The use of large-language models may be allowing economists to turn narratives into data. That’s especially helpful when parsing the Federal Reserve’s Beige Book, a report issued eight times a year that compiles anecdotes about the economy from across the Fed’s 12 districts and provides a national summary of the economy.
Their conclusion: The sum of the parts is more than the whole.
Four economic researchers applied such technology to determine if the Beige Book could help identify or predict recessions. Specifically, they used FinBERT, a variant of BERT, a deep learning model using natural language processing that was developed by Google researchers in 2018.
The model is more useful than word counts or simpler language processing models. “By using surrounding text, rather than simply reading from left to right, BERT aims to establish the context of the text and thus infer the meaning of language that might otherwise be ambiguous,” the authors wrote.
“Our focus is establishing (reduced-form) statistical facts about district-level and national sentiment in the Beige Book and examining their predictive power for U.S. recessions,” they wrote in an Economic Commentary published by the Cleveland Fed. “In so doing, our sentiment measure is an aggregated measure in the sense that it quantifies sentiment across different areas of the economy, such as overall economic activity, labor markets, prices, and different sectors.”
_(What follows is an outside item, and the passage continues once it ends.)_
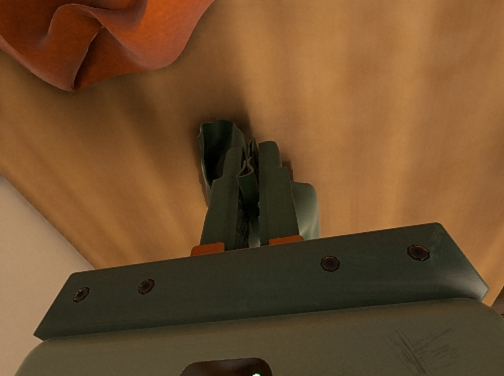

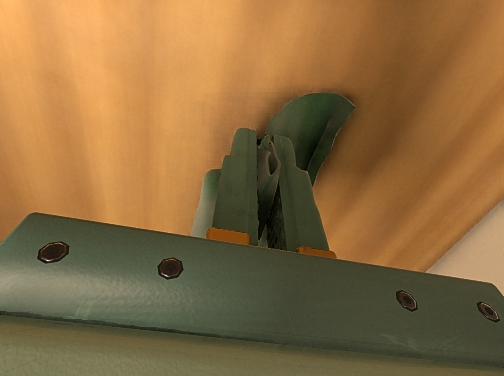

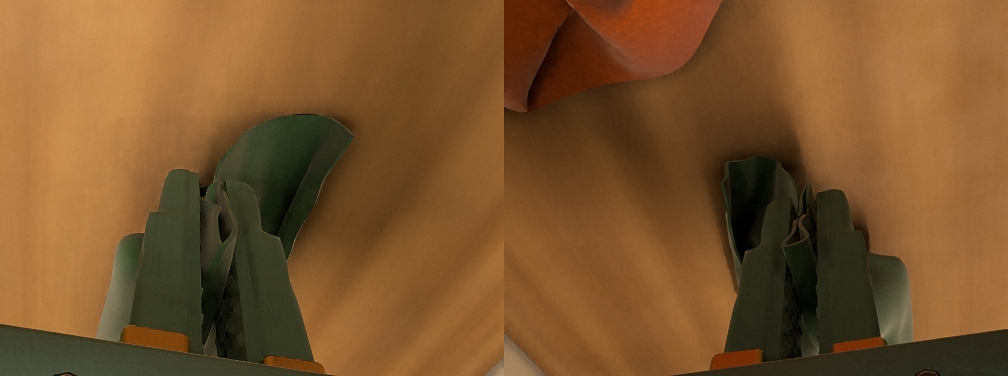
The authors — which include two Chicago Fed economists and a visiting assistant professor at the Washington University in St. Louis, and a postdoctoral research associate in finance at the same university — were particularly interested in how well the overall national sentiment, as conveyed in the Beige Book, compared with a consensus sentiment derived from the 12 districts.
They found that “the national economic sentiment does not always lie in the middle of the district-level estimates, as one might expect.” And since 2021, the national sentiment has been more positive than in most of the individual districts, they said.
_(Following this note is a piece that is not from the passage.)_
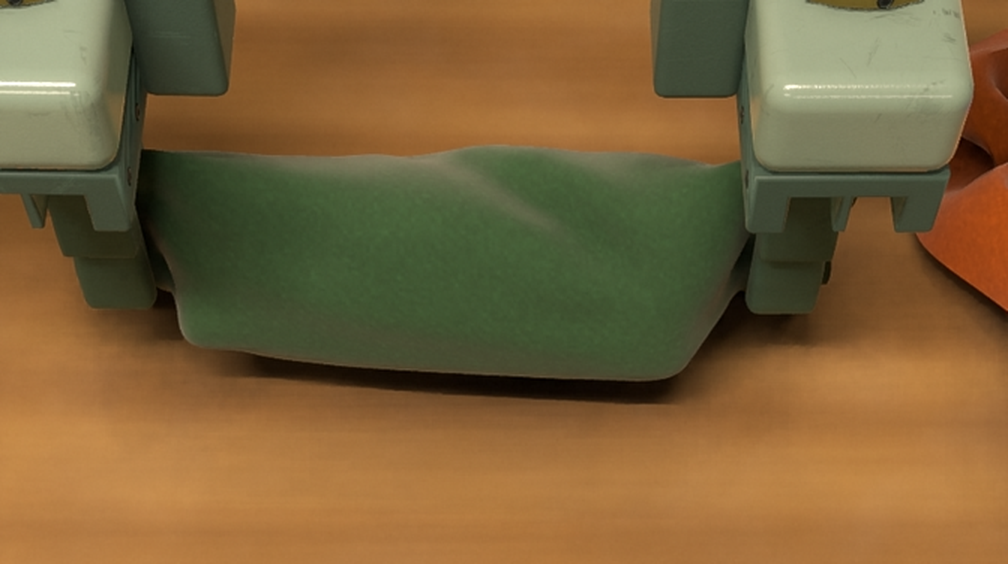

The national sentiment, it appears, weighted some districts heavier than others. And their analysis indicated that the national measure underweighted the Cleveland, Minneapolis, Philadelphia, and St. Louis districts.
By contrast, the economists found that sentiment in Chicago, Minneapolis, Philadelphia, Richmond, and San Francisco was “most helpful in predicting current U.S. business cycle turning points.” The data showed that as sentiment improved in each district, there was an increased chance of the U.S. economy being in an expansionary phase.
And Boston’s district proved most useful in predicting three and six months ahead, they said.
From the mid-1980s until the onset of the COVID-19 pandemic in March 2020, the authors said they observed no instances of false alarms, “that is, of recession probabilities spiking above around 40% without a recession actually taking place.”
As of March 2024, the analysis suggested that the “probability of a national recession was low, conditioning on the national and district-level sentiment data as extracted from the March 2024 Beige Book. But this probability has bounced around considerably since the pandemic-induced recession of early 2020.”
“In summary, the observed heterogeneity in district-level economic sentiment can be used, over and above the information contained in national economic sentiment, to better forecast U.S. recessions,” they said.